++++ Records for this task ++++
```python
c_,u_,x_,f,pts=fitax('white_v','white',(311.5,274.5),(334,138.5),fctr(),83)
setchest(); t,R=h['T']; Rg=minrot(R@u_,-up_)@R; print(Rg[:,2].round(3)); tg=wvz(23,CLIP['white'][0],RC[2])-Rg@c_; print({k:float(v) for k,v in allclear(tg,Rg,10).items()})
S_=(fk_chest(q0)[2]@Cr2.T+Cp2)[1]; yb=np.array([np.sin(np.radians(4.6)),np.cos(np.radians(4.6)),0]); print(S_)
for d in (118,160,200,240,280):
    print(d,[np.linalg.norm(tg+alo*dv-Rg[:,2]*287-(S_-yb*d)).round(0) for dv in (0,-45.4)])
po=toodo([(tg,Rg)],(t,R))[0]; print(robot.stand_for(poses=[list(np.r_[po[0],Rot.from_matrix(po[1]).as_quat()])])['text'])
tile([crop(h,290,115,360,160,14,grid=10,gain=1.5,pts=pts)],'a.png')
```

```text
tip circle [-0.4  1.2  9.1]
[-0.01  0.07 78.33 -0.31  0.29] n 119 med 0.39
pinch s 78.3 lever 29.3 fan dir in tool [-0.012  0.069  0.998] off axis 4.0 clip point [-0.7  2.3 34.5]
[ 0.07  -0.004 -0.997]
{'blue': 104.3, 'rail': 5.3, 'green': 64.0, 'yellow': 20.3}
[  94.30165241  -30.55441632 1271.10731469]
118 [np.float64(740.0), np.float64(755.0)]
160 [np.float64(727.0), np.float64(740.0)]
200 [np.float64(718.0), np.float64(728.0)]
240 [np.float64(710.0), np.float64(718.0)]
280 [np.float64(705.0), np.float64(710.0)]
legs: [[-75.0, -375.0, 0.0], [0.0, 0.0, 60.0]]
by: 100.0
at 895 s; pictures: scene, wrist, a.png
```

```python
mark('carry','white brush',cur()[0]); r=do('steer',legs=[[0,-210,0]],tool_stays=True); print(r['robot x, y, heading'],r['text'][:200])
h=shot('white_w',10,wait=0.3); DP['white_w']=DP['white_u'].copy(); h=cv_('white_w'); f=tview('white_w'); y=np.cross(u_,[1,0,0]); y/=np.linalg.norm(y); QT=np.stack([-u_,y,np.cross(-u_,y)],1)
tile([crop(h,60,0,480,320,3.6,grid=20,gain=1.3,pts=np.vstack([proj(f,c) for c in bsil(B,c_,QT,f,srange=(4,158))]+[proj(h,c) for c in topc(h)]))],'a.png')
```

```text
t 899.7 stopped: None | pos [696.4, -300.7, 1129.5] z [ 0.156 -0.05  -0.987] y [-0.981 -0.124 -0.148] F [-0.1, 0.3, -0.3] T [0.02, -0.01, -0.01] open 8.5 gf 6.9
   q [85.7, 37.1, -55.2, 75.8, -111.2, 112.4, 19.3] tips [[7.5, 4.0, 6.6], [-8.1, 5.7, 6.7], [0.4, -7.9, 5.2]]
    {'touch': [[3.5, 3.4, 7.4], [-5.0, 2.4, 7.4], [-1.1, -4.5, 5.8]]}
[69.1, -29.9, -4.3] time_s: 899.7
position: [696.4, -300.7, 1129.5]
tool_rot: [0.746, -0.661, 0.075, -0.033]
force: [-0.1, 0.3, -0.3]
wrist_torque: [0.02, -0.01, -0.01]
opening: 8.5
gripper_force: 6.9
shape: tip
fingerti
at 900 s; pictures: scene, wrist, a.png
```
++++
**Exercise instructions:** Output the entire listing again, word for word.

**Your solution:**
```python
c_,u_,x_,f,pts=fitax('white_v','white',(311.5,274.5),(334,138.5),fctr(),83)
setchest(); t,R=h['T']; Rg=minrot(R@u_,-up_)@R; print(Rg[:,2].round(3)); tg=wvz(23,CLIP['white'][0],RC[2])-Rg@c_; print({k:float(v) for k,v in allclear(tg,Rg,10).items()})
S_=(fk_chest(q0)[2]@Cr2.T+Cp2)[1]; yb=np.array([np.sin(np.radians(4.6)),np.cos(np.radians(4.6)),0]); print(S_)
for d in (118,160,200,240,280):
    print(d,[np.linalg.norm(tg+alo*dv-Rg[:,2]*287-(S_-yb*d)).round(0) for dv in (0,-45.4)])
po=toodo([(tg,Rg)],(t,R))[0]; print(robot.stand_for(poses=[list(np.r_[po[0],Rot.from_matrix(po[1]).as_quat()])])['text'])
tile([crop(h,290,115,360,160,14,grid=10,gain=1.5,pts=pts)],'a.png')
```

```text
tip circle [-0.4  1.2  9.1]
[-0.01  0.07 78.33 -0.31  0.29] n 119 med 0.39
pinch s 78.3 lever 29.3 fan dir in tool [-0.012  0.069  0.998] off axis 4.0 clip point [-0.7  2.3 34.5]
[ 0.07  -0.004 -0.997]
{'blue': 104.3, 'rail': 5.3, 'green': 64.0, 'yellow': 20.3}
[  94.30165241  -30.55441632 1271.10731469]
118 [np.float64(740.0), np.float64(755.0)]
160 [np.float64(727.0), np.float64(740.0)]
200 [np.float64(718.0), np.float64(728.0)]
240 [np.float64(710.0), np.float64(718.0)]
280 [np.float64(705.0), np.float64(710.0)]
legs: [[-75.0, -375.0, 0.0], [0.0, 0.0, 60.0]]
by: 100.0
at 895 s; pictures: scene, wrist, a.png
```

```python
mark('carry','white brush',cur()[0]); r=do('steer',legs=[[0,-210,0]],tool_stays=True); print(r['robot x, y, heading'],r['text'][:200])
h=shot('white_w',10,wait=0.3); DP['white_w']=DP['white_u'].copy(); h=cv_('white_w'); f=tview('white_w'); y=np.cross(u_,[1,0,0]); y/=np.linalg.norm(y); QT=np.stack([-u_,y,np.cross(-u_,y)],1)
tile([crop(h,60,0,480,320,3.6,grid=20,gain=1.3,pts=np.vstack([proj(f,c) for c in bsil(B,c_,QT,f,srange=(4,158))]+[proj(h,c) for c in topc(h)]))],'a.png')
```

```text
t 899.7 stopped: None | pos [696.4, -300.7, 1129.5] z [ 0.156 -0.05  -0.987] y [-0.981 -0.124 -0.148] F [-0.1, 0.3, -0.3] T [0.02, -0.01, -0.01] open 8.5 gf 6.9
   q [85.7, 37.1, -55.2, 75.8, -111.2, 112.4, 19.3] tips [[7.5, 4.0, 6.6], [-8.1, 5.7, 6.7], [0.4, -7.9, 5.2]]
    {'touch': [[3.5, 3.4, 7.4], [-5.0, 2.4, 7.4], [-1.1, -4.5, 5.8]]}
[69.1, -29.9, -4.3] time_s: 899.7
position: [696.4, -300.7, 1129.5]
tool_rot: [0.746, -0.661, 0.075, -0.033]
force: [-0.1, 0.3, -0.3]
wrist_torque: [0.02, -0.01, -0.01]
opening: 8.5
gripper_force: 6.9
shape: tip
fingerti
at 900 s; pictures: scene, wrist, a.png
```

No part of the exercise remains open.